一般公開型へ移行する上での施策としては、コミュニティイベントに加えて展示エリアを設け、スタートアップ企業が自社のプロダクト、サービスのプレゼンを競う「IVS」恒例のピッチコンテスト「IVS LAUNCHPAD」において優勝賞金1000万円を拠出しての京都府賞なるアワードを新たに設けることとなった。また、京都の人たちを巻き込むうえでは単に助成金を出すというスタンスではなく、Headline Asia、IVSに加えて、京都府、京都市、一般社団法人京都知恵産業創造の森が参画する実行委員会形式を採用。これらも「BitSummit」の運営方法を踏襲している。
「本当にある意味、同じやり方だったのです」(足利課長)。
夏の2つのイベントは、京都発ベンチャーのクラスター化に寄与するか
企画案の具現化と展開の施策は2023年3月から集中して行われた。「この時期から開催まで課のリソースをかなり集中投下しました」(足利課長)。スタートアップ係の中原課長補佐を実質上の総合窓口とし、各係にはそれぞれ主体的に動いてもらったという。
「この点も本当に「BitSummit」と同じでした。ギリギリまで企画が固まらないこともあった。しかし、「BitSummit」で経験済みなので心配はしていませんでした」
興味深いのは、今回のイベントが、知事を中心に京都府をあげて取り組んできた起業支援がテーマであったこともあり、上層部からの注目度も高かったことだ。足利課長自身は既に統括する立場で、各係の進行は現場に任せていたいが、その進捗について府庁内で尋ねられる局面が多くあったようだ。ただ、それに対して足利課長は、「BitSummit」の際と同様に「のらりくらり戦略」を採った。
「実際に蓋を開けて見てもらうという感じでしたね」と足利課長は語る。企画進行時も各係に詳細は任せ、なにをどこまで進んでいたかは明確ではなかったというが、自分自身の「BitSummit」での経験で「皆が活き活きと動いているので大丈夫」と判断したのだという。結果は事後のプレスリリースが示すとおりである。
今回、このような形でスタートアップイベントを経験して何を実感したか伺うと、「これまでもオープンイノベーションとか業種交流イベントなどさまざまなことを行ってきましたが、この規模でやることのインパクトの違いを改めて実感しました」(足利課長)。

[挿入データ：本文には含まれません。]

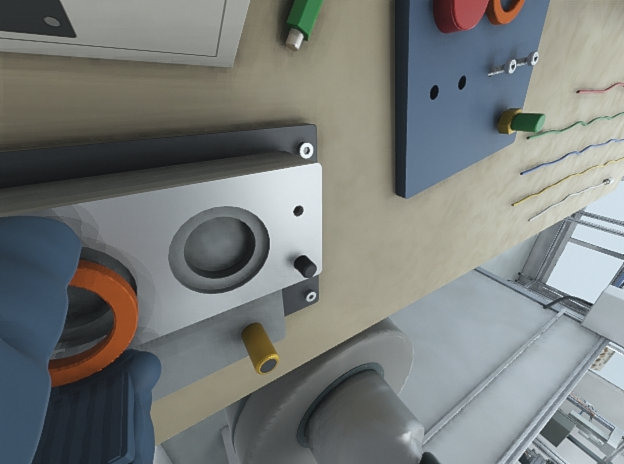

今回はものづくり振興課のリソースを集中投下する戦略をとったが、今後実施される際はここで得た知見を整理し、庁内の観光課や伝統工芸課などいろいろな部門、分野に波及させなければならないと感じているという。また、オール京都体制も大切だと足利課長は語る。対象もスタートアップのみならず、大学や先端研究など教育・研究機関にいかに結びつけるかも課題であるとした。
本イベントにはWeb3系ゲーム会社も多数参加しており、ゲーム業界も今回密接に関係していくべき隣接する業界とも言える。「BitSummit」と同様の効果があると想定するのであれば、「IVS2023 KYOTO」をきっかけに今後、「BitSummit」の10年間で形成されたように京都をきっかけとしたゲーム企業を含むベンチャー企業のクラスター化が想定できるのか、そのビジョンに近づけるのか否かにも期待がかかる。今後の足利課長らの一手にかかってくることだろう。